I have been doing a bit of research into the history of gingerbread and it has an incredibly interesting past. Legend has it that it can be traced way back to the Ancient Greeks and Egyptians but it wasn’t in the form we know. Ancient gingerbread was a combination of ground almonds, stale breadcrumbs, sugar, rose water and ginger that was mixed into a paste and pressed into decorative wooden moulds.
Through further reading I discovered that gingerbread-making was not to be taken lightly and for several centuries only certain folk were permitted to make gingerbread – it was considered a profession in its own right, separate from bakers and pastry chefs. In Nuremberg, known to those in-the-know to be home to the worlds best gingerbread, artists would donate their time to decorate the ginger spiced biscuits and Lebkuchenhauesle. Gingerbread houses with not just icing but gold paint.
Recipes for gingerbread differ quite a bit depending on what country you are in. Order gingerbread in France and you will be served their pain d’epices, which is more like a honey and ginger spiced cake which seems to have its origins in China. In America it is a bit of a lucky dip; you may get a small decorated man-shaped sweet biscuit or you could be served a dense molasses enriched cake drizzled with lemon icing. In Holland they are called spekkulas which are often windmill shaped and topped with flaked almonds.
I have to wonder if gingerbread has remained so popular throughout the time because it has such a long and stable shelf life. The ginger has a preserving quality, so unlike other cakes that will normally go stale in a few days, gingerbread in whichever form you choose will last much longer than that.

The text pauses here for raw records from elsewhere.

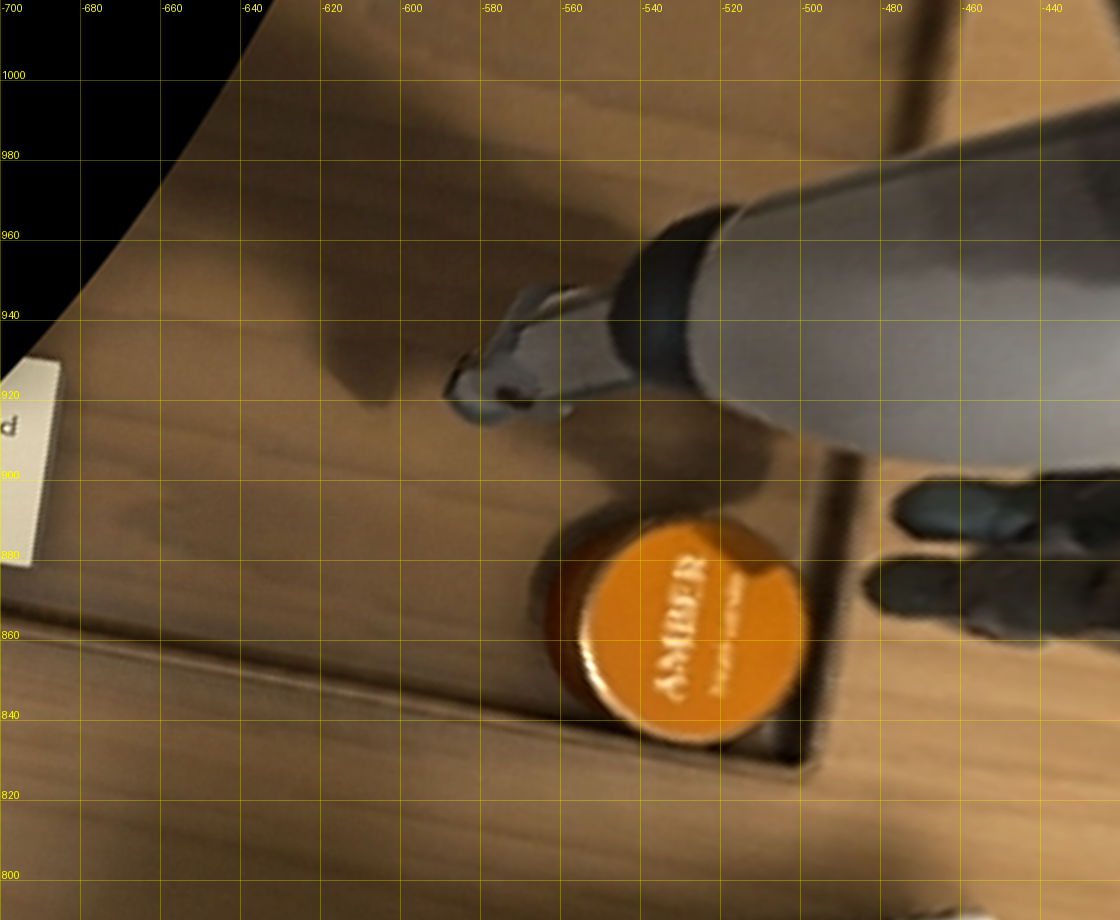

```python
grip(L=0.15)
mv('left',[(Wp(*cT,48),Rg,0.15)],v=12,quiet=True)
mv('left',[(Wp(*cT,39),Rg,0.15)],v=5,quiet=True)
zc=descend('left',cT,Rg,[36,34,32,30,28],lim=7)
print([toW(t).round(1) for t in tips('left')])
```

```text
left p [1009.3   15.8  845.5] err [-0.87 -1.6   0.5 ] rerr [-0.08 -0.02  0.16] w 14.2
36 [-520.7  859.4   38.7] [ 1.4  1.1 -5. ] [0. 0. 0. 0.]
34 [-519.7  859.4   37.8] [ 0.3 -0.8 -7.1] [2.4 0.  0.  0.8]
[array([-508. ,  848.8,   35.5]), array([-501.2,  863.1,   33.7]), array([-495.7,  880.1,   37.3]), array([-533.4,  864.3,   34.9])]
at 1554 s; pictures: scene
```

Now I would like to talk about some of the believed health properties of ginger. For a cold bug like me ginger is the perfect ingredient. Both Ayurvedic and Chinese medicine have been using ginger for the past 5000 years because they believe it can warm, cleanse and stimulate the body. In India and throughout Asia ginger is added to foods that are cooling to make them more digestible. Sweet foods are naturally cooling – think tropical fruits, baked sweet cakes and bikkies. In Asia ginger is added to oily fish dishes to take away their oily taste. Shredded ginger infused in hot water and served as a soothing tea is an Ayurvedic remedy for calming a sick tummy, and it is also thought to help support the respiratory system and sore throats. Because ginger is so warming and comforting it seems only fitting that gingerbread feature on my Xmas menu.
This gluten-free recipe I have developed for gingerbread has a little bit of old and at a little bit of the new. I wanted to include rosewater as it teams so wonderfully with ground almonds and because it was one of the ingredients used back when gingerbread was first made. A new ingredient is the chia seeds; these look like grey sesame seeds but just a little smaller. They are very high in protein and fibre, and can be mixed with pureed fruit to create a soft gel like set. They can also be added to juices and smoothies or sprinkled over salads or added to your gluten free cracker mix. You can buy chia seeds at health food stores.
Healthy Gingerbread family
- 100g butter
- 100g dark brown sugar
- 150g golden syrup
- 100g molasses
- 2 teaspoons finely grated fresh ginger
- 2 teaspoons ground ginger
- 1 teaspoon ground cinnamon
- ¼ teaspoon ground cloves
- 2 tablespoons rosewater
- 1 teaspoon bicarbonate soda
- 100g gluten free plain flour
- 1 teaspoon baking powder
- 250g almond meal
- 2 tablespoons chia seeds*
- 3 eggs, lightly beaten
- 1 tablespoon lemon juice
- 175g gluten free icing sugar, sifted
- 1 tablespoon warm water
Preheat the oven to 170C (340F). Grease and line a 35cm by 25cm tin with baking paper.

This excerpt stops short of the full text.